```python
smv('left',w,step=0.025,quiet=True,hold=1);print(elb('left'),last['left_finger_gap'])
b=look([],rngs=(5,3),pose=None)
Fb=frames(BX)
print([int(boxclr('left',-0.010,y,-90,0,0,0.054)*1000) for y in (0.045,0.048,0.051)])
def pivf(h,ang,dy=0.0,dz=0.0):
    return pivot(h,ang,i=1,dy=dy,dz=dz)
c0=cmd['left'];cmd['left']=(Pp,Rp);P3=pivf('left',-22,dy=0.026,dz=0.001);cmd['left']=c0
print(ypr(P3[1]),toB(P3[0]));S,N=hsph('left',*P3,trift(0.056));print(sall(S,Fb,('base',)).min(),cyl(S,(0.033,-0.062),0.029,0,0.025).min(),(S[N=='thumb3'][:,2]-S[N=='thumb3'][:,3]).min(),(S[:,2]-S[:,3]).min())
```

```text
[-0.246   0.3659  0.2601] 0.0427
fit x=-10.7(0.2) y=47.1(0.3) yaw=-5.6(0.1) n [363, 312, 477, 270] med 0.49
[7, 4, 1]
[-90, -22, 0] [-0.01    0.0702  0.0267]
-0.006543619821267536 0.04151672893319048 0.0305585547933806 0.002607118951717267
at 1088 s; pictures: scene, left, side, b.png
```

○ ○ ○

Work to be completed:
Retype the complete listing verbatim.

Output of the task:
```python
smv('left',w,step=0.025,quiet=True,hold=1);print(elb('left'),last['left_finger_gap'])
b=look([],rngs=(5,3),pose=None)
Fb=frames(BX)
print([int(boxclr('left',-0.010,y,-90,0,0,0.054)*1000) for y in (0.045,0.048,0.051)])
def pivf(h,ang,dy=0.0,dz=0.0):
    return pivot(h,ang,i=1,dy=dy,dz=dz)
c0=cmd['left'];cmd['left']=(Pp,Rp);P3=pivf('left',-22,dy=0.026,dz=0.001);cmd['left']=c0
print(ypr(P3[1]),toB(P3[0]));S,N=hsph('left',*P3,trift(0.056));print(sall(S,Fb,('base',)).min(),cyl(S,(0.033,-0.062),0.029,0,0.025).min(),(S[N=='thumb3'][:,2]-S[N=='thumb3'][:,3]).min(),(S[:,2]-S[:,3]).min())
```

```text
[-0.246   0.3659  0.2601] 0.0427
fit x=-10.7(0.2) y=47.1(0.3) yaw=-5.6(0.1) n [363, 312, 477, 270] med 0.49
[7, 4, 1]
[-90, -22, 0] [-0.01    0.0702  0.0267]
-0.006543619821267536 0.04151672893319048 0.0305585547933806 0.002607118951717267
at 1088 s; pictures: scene, left, side, b.png
```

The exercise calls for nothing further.